If you’ve been holding off on filing, now’s the time. Start gathering your records. Talk to a tax pro. Don’t wait for a letter. The rules are clear. The system is live. And in 2026, crypto isn’t outside the tax net-it’s right in the middle of it.
Do I have to pay tax if I just bought crypto and didn’t sell it?
No. Buying crypto with Naira or another asset isn’t a taxable event. You only owe tax when you sell, trade, spend, or convert it into something else. Holding crypto is like holding cash-you don’t pay tax just for owning it. But keep records of your purchase price. You’ll need it when you eventually sell.
Can I use Binance or other offshore exchanges and avoid tax?
Technically, you can-but you’re taking a big risk. The Nigerian government has blocked access to several offshore platforms and is pressuring payment processors to cut off services to them. Even if you use Binance, your withdrawals to Nigerian banks are traceable. The FIRS can match bank deposits with known wallet addresses. If you’re making large transfers without filing taxes, you’ll likely get flagged. Licensed local exchanges are safer and easier to comply with.
What if I received crypto as a gift?
Receiving crypto as a gift isn’t taxable when you get it. But if you later sell or trade it, you owe capital gains tax on the profit. The cost basis is the value of the crypto when the original owner bought it-not when you received it. You’ll need to ask the giver for their purchase records. If you can’t get them, the FIRS will assume a zero cost basis, meaning you’ll owe tax on the full sale amount.
Do I need to file even if I made a loss?
Yes. You must report all crypto transactions, even if you lost money. Losses can offset gains in the same tax year, but you still have to declare them. If you don’t report a loss, you can’t use it later to reduce your tax bill. Keep full records so you can prove your losses if audited.
How do I calculate the value of my crypto in Naira?
Use the average exchange rate from a licensed Nigerian exchange on the date of the transaction. FIRS accepts rates from Busha, Luno, and Paxful Nigeria. Don’t use international rates or random websites. If you’re unsure, use the rate from your exchange’s transaction history. The tax authority will cross-check your numbers against their own data.
Is staking or mining crypto taxable?
Yes. Staking rewards and mining income are treated as ordinary income. The value of the crypto you earn is taxed at your income tax rate when you receive it. For example, if you earn 0.05 ETH from staking and it’s worth ₦250,000 at that moment, that ₦250,000 is added to your taxable income. You’ll owe tax on it even if you don’t sell it.
What if I’m a student or unemployed and only trade small amounts?
The law applies to everyone, regardless of income level.
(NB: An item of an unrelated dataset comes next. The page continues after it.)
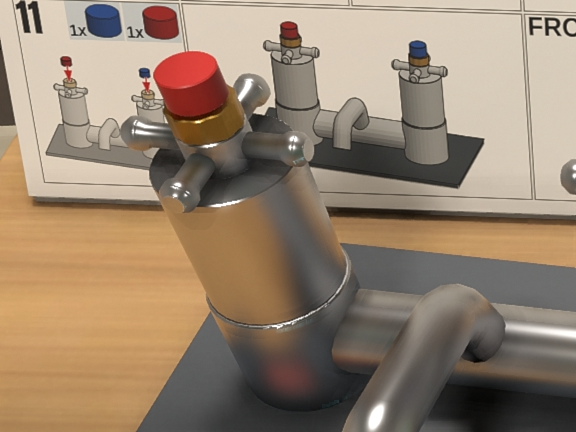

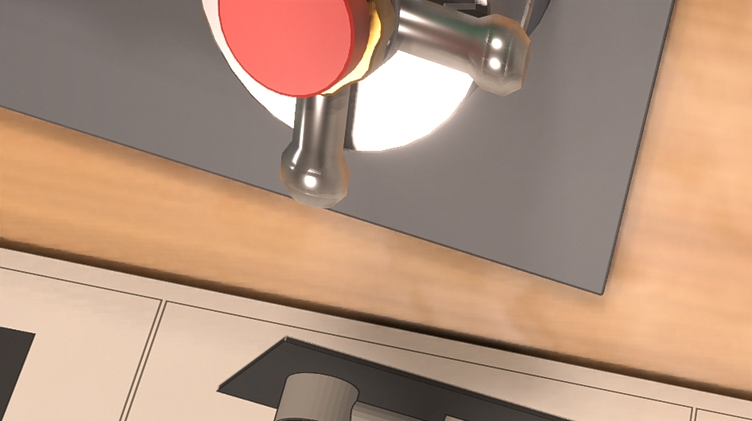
If you made a profit-even ₦5,000-you’re required to report it. However, if your total annual crypto gains are below ₦100,000, you may qualify for a simplified filing process. Check the FIRS website for the Small Taxpayer Scheme. But don’t assume you’re exempt. The system tracks all transactions, no matter the size.
If you’re just starting out, don’t wait. Get your records in order. Talk to someone who knows crypto taxes. The window for easy compliance is closing fast. In 2026, the rules are no longer optional-they’re mandatory.